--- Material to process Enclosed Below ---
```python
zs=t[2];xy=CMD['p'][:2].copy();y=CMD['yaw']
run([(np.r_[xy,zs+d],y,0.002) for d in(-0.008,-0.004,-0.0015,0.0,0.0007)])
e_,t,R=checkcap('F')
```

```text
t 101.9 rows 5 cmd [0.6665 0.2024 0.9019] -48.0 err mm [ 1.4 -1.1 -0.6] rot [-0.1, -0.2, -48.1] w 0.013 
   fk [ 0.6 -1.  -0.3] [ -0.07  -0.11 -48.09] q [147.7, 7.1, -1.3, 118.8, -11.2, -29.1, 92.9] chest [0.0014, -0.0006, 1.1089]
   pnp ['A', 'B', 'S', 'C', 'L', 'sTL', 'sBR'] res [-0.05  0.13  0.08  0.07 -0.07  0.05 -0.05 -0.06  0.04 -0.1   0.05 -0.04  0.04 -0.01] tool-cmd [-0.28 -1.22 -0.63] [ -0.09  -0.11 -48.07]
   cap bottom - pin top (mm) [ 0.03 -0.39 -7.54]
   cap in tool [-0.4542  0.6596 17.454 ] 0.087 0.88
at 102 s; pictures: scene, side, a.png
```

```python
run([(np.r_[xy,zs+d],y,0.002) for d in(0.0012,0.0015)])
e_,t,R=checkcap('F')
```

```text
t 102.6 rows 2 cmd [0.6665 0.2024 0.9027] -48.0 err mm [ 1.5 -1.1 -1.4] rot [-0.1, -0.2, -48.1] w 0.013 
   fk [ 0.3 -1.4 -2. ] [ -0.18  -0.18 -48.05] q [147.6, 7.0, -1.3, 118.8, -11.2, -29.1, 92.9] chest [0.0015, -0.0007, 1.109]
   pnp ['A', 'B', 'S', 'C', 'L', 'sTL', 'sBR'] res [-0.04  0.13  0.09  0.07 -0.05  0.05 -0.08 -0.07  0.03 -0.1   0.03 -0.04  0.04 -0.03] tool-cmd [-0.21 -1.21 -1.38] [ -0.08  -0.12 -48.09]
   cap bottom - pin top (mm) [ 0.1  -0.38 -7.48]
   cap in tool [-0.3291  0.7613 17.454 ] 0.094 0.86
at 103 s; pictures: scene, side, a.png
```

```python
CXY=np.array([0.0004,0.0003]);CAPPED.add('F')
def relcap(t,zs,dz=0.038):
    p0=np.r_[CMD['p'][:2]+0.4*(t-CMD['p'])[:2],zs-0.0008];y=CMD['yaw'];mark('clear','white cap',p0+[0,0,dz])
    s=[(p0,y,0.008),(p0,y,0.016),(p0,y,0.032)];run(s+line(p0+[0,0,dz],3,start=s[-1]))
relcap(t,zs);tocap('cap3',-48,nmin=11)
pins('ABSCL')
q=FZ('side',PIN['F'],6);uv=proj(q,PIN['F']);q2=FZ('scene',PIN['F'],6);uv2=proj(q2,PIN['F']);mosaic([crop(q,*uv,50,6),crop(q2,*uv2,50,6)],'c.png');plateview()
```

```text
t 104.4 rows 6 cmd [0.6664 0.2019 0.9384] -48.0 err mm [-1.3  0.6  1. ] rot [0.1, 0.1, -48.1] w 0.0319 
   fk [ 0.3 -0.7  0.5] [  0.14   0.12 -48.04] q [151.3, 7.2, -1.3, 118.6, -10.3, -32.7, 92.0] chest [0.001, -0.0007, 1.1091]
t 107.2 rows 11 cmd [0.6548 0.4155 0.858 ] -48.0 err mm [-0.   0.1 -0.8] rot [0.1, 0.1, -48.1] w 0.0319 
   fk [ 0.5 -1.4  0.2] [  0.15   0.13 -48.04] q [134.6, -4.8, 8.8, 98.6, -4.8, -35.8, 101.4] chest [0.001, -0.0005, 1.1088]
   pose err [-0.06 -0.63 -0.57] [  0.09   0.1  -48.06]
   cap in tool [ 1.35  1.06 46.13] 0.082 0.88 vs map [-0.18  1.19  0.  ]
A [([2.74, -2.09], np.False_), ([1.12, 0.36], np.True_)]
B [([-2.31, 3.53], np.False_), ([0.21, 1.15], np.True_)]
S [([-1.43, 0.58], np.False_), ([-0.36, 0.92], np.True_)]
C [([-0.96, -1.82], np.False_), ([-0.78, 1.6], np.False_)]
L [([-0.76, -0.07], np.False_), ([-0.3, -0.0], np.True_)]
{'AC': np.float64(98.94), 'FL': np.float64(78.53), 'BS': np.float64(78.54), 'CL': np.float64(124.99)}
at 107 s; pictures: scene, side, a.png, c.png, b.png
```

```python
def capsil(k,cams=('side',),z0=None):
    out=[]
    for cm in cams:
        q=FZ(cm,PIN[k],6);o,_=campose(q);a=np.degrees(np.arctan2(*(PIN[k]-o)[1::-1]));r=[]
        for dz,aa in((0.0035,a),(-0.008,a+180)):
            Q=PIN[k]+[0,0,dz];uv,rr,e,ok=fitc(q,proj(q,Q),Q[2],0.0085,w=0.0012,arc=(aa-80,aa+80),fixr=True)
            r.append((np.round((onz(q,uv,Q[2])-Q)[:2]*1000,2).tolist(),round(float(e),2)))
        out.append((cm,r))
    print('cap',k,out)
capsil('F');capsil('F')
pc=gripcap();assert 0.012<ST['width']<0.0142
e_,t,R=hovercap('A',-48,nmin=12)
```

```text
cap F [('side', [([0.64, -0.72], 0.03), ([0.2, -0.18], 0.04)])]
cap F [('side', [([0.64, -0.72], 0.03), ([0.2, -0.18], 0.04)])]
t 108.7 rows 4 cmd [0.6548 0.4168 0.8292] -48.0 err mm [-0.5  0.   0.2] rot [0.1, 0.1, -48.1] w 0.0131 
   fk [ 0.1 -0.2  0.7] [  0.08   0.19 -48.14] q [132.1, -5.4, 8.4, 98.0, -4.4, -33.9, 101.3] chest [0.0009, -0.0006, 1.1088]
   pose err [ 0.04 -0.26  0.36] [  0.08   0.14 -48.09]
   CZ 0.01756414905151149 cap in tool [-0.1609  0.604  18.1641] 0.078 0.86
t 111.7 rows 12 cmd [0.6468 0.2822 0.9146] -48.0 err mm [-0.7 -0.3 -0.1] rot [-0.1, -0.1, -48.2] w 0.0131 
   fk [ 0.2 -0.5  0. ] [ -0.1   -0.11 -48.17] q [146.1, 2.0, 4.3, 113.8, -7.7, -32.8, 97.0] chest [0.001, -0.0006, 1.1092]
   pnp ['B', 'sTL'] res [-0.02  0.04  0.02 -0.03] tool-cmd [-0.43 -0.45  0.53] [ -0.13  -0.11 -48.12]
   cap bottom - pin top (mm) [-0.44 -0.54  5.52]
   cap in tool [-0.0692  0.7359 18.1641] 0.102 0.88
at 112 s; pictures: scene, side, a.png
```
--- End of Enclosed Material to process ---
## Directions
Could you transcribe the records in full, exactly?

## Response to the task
```python
zs=t[2];xy=CMD['p'][:2].copy();y=CMD['yaw']
run([(np.r_[xy,zs+d],y,0.002) for d in(-0.008,-0.004,-0.0015,0.0,0.0007)])
e_,t,R=checkcap('F')
```

```text
t 101.9 rows 5 cmd [0.6665 0.2024 0.9019] -48.0 err mm [ 1.4 -1.1 -0.6] rot [-0.1, -0.2, -48.1] w 0.013 
   fk [ 0.6 -1.  -0.3] [ -0.07  -0.11 -48.09] q [147.7, 7.1, -1.3, 118.8, -11.2, -29.1, 92.9] chest [0.0014, -0.0006, 1.1089]
   pnp ['A', 'B', 'S', 'C', 'L', 'sTL', 'sBR'] res [-0.05  0.13  0.08  0.07 -0.07  0.05 -0.05 -0.06  0.04 -0.1   0.05 -0.04  0.04 -0.01] tool-cmd [-0.28 -1.22 -0.63] [ -0.09  -0.11 -48.07]
   cap bottom - pin top (mm) [ 0.03 -0.39 -7.54]
   cap in tool [-0.4542  0.6596 17.454 ] 0.087 0.88
at 102 s; pictures: scene, side, a.png
```

```python
run([(np.r_[xy,zs+d],y,0.002) for d in(0.0012,0.0015)])
e_,t,R=checkcap('F')
```

```text
t 102.6 rows 2 cmd [0.6665 0.2024 0.9027] -48.0 err mm [ 1.5 -1.1 -1.4] rot [-0.1, -0.2, -48.1] w 0.013 
   fk [ 0.3 -1.4 -2. ] [ -0.18  -0.18 -48.05] q [147.6, 7.0, -1.3, 118.8, -11.2, -29.1, 92.9] chest [0.0015, -0.0007, 1.109]
   pnp ['A', 'B', 'S', 'C', 'L', 'sTL', 'sBR'] res [-0.04  0.13  0.09  0.07 -0.05  0.05 -0.08 -0.07  0.03 -0.1   0.03 -0.04  0.04 -0.03] tool-cmd [-0.21 -1.21 -1.38] [ -0.08  -0.12 -48.09]
   cap bottom - pin top (mm) [ 0.1  -0.38 -7.48]
   cap in tool [-0.3291  0.7613 17.454 ] 0.094 0.86
at 103 s; pictures: scene, side, a.png
```

```python
CXY=np.array([0.0004,0.0003]);CAPPED.add('F')
def relcap(t,zs,dz=0.038):
    p0=np.r_[CMD['p'][:2]+0.4*(t-CMD['p'])[:2],zs-0.0008];y=CMD['yaw'];mark('clear','white cap',p0+[0,0,dz])
    s=[(p0,y,0.008),(p0,y,0.016),(p0,y,0.032)];run(s+line(p0+[0,0,dz],3,start=s[-1]))
relcap(t,zs);tocap('cap3',-48,nmin=11)
pins('ABSCL')
q=FZ('side',PIN['F'],6);uv=proj(q,PIN['F']);q2=FZ('scene',PIN['F'],6);uv2=proj(q2,PIN['F']);mosaic([crop(q,*uv,50,6),crop(q2,*uv2,50,6)],'c.png');plateview()
```

```text
t 104.4 rows 6 cmd [0.6664 0.2019 0.9384] -48.0 err mm [-1.3  0.6  1. ] rot [0.1, 0.1, -48.1] w 0.0319 
   fk [ 0.3 -0.7  0.5] [  0.14   0.12 -48.04] q [151.3, 7.2, -1.3, 118.6, -10.3, -32.7, 92.0] chest [0.001, -0.0007, 1.1091]
t 107.2 rows 11 cmd [0.6548 0.4155 0.858 ] -48.0 err mm [-0.   0.1 -0.8] rot [0.1, 0.1, -48.1] w 0.0319 
   fk [ 0.5 -1.4  0.2] [  0.15   0.13 -48.04] q [134.6, -4.8, 8.8, 98.6, -4.8, -35.8, 101.4] chest [0.001, -0.0005, 1.1088]
   pose err [-0.06 -0.63 -0.57] [  0.09   0.1  -48.06]
   cap in tool [ 1.35  1.06 46.13] 0.082 0.88 vs map [-0.18  1.19  0.  ]
A [([2.74, -2.09], np.False_), ([1.12, 0.36], np.True_)]
B [([-2.31, 3.53], np.False_), ([0.21, 1.15], np.True_)]
S [([-1.43, 0.58], np.False_), ([-0.36, 0.92], np.True_)]
C [([-0.96, -1.82], np.False_), ([-0.78, 1.6], np.False_)]
L [([-0.76, -0.07], np.False_), ([-0.3, -0.0], np.True_)]
{'AC': np.float64(98.94), 'FL': np.float64(78.53), 'BS': np.float64(78.54), 'CL': np.float64(124.99)}
at 107 s; pictures: scene, side, a.png, c.png, b.png
```

```python
def capsil(k,cams=('side',),z0=None):
    out=[]
    for cm in cams:
        q=FZ(cm,PIN[k],6);o,_=campose(q);a=np.degrees(np.arctan2(*(PIN[k]-o)[1::-1]));r=[]
        for dz,aa in((0.0035,a),(-0.008,a+180)):
            Q=PIN[k]+[0,0,dz];uv,rr,e,ok=fitc(q,proj(q,Q),Q[2],0.0085,w=0.0012,arc=(aa-80,aa+80),fixr=True)
            r.append((np.round((onz(q,uv,Q[2])-Q)[:2]*1000,2).tolist(),round(float(e),2)))
        out.append((cm,r))
    print('cap',k,out)
capsil('F');capsil('F')
pc=gripcap();assert 0.012<ST['width']<0.0142
e_,t,R=hovercap('A',-48,nmin=12)
```

```text
cap F [('side', [([0.64, -0.72], 0.03), ([0.2, -0.18], 0.04)])]
cap F [('side', [([0.64, -0.72], 0.03), ([0.2, -0.18], 0.04)])]
t 108.7 rows 4 cmd [0.6548 0.4168 0.8292] -48.0 err mm [-0.5  0.   0.2] rot [0.1, 0.1, -48.1] w 0.0131 
   fk [ 0.1 -0.2  0.7] [  0.08   0.19 -48.14] q [132.1, -5.4, 8.4, 98.0, -4.4, -33.9, 101.3] chest [0.0009, -0.0006, 1.1088]
   pose err [ 0.04 -0.26  0.36] [  0.08   0.14 -48.09]
   CZ 0.01756414905151149 cap in tool [-0.1609  0.604  18.1641] 0.078 0.86
t 111.7 rows 12 cmd [0.6468 0.2822 0.9146] -48.0 err mm [-0.7 -0.3 -0.1] rot [-0.1, -0.1, -48.2] w 0.0131 
   fk [ 0.2 -0.5  0. ] [ -0.1   -0.11 -48.17] q [146.1, 2.0, 4.3, 113.8, -7.7, -32.8, 97.0] chest [0.001, -0.0006, 1.1092]
   pnp ['B', 'sTL'] res [-0.02  0.04  0.02 -0.03] tool-cmd [-0.43 -0.45  0.53] [ -0.13  -0.11 -48.12]
   cap bottom - pin top (mm) [-0.44 -0.54  5.52]
   cap in tool [-0.0692  0.7359 18.1641] 0.102 0.88
at 112 s; pictures: scene, side, a.png
```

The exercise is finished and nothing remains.